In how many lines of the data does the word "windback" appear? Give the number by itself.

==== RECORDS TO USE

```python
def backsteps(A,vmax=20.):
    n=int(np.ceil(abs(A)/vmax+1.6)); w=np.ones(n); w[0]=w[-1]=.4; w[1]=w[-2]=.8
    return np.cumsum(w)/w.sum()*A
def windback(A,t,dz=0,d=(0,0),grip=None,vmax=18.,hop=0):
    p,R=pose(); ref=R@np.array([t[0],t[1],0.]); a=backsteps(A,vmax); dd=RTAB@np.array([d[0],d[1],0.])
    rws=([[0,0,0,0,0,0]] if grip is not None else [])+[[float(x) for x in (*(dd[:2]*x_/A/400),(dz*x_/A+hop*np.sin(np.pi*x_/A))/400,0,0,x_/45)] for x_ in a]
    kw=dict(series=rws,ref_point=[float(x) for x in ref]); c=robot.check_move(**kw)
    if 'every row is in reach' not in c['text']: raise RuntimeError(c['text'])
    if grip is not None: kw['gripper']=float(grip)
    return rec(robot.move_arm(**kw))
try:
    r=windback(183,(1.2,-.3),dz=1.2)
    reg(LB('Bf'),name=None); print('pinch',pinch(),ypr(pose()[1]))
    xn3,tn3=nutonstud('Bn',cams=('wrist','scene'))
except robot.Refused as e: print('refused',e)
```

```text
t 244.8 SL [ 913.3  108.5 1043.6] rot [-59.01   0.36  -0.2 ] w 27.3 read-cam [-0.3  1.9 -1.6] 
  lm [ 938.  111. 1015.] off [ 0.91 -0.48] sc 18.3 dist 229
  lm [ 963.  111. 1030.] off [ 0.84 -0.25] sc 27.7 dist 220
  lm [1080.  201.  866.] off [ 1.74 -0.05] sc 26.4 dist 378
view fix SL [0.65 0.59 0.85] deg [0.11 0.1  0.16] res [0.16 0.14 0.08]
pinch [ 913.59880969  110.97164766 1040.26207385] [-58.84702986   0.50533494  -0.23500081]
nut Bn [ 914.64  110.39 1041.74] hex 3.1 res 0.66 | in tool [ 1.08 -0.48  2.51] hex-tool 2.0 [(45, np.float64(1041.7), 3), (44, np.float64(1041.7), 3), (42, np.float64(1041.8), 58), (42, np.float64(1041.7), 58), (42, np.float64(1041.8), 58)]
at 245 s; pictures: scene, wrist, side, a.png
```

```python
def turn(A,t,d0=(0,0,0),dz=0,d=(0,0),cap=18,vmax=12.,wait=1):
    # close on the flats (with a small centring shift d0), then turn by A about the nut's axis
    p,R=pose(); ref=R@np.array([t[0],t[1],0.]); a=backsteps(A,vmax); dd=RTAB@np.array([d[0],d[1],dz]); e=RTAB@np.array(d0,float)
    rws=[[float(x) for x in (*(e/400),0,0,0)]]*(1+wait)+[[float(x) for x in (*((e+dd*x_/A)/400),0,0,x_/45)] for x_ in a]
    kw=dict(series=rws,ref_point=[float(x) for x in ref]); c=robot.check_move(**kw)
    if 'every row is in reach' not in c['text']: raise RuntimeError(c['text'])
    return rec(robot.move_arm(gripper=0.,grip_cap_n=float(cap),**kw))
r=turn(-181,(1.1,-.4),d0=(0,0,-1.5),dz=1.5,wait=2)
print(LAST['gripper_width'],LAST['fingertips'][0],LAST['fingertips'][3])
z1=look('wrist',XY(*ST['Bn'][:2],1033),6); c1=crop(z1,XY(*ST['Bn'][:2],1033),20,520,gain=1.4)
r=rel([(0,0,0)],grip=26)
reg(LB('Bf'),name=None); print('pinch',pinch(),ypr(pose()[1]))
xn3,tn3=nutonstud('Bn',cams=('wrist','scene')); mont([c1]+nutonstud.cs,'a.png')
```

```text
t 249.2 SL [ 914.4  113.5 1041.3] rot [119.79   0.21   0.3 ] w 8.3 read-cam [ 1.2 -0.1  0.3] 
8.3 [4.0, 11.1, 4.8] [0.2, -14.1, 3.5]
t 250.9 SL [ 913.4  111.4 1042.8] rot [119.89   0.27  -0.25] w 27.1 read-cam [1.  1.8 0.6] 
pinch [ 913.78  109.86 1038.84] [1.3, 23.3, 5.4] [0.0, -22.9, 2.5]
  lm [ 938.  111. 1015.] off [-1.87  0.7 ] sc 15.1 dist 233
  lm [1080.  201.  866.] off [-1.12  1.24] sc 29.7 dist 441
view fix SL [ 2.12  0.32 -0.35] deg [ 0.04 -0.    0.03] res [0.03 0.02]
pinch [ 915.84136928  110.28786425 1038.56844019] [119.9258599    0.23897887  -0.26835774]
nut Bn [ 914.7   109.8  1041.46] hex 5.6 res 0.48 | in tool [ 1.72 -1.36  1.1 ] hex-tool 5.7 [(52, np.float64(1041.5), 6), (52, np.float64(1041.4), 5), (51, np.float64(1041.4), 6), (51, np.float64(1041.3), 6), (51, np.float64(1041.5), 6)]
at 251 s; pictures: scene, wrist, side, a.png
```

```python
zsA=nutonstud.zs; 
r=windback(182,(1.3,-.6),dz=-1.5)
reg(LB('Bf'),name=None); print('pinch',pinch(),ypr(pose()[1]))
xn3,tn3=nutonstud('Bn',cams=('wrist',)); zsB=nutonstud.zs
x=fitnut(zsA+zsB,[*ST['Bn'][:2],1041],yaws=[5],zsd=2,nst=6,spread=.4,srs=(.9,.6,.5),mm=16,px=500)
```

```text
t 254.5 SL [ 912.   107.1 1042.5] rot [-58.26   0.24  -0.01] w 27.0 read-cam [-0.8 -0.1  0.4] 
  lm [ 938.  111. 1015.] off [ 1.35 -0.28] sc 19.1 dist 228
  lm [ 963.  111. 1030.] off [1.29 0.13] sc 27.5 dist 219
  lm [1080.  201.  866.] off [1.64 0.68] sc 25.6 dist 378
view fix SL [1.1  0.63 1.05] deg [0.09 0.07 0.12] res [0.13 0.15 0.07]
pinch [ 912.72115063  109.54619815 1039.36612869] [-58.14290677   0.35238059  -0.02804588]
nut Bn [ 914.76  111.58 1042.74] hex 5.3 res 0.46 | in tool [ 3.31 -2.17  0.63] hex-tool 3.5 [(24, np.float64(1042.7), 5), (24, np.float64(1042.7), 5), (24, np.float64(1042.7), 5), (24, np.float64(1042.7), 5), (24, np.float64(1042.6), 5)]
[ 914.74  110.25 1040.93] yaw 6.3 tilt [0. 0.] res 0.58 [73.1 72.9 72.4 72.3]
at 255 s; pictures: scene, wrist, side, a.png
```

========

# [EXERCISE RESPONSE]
3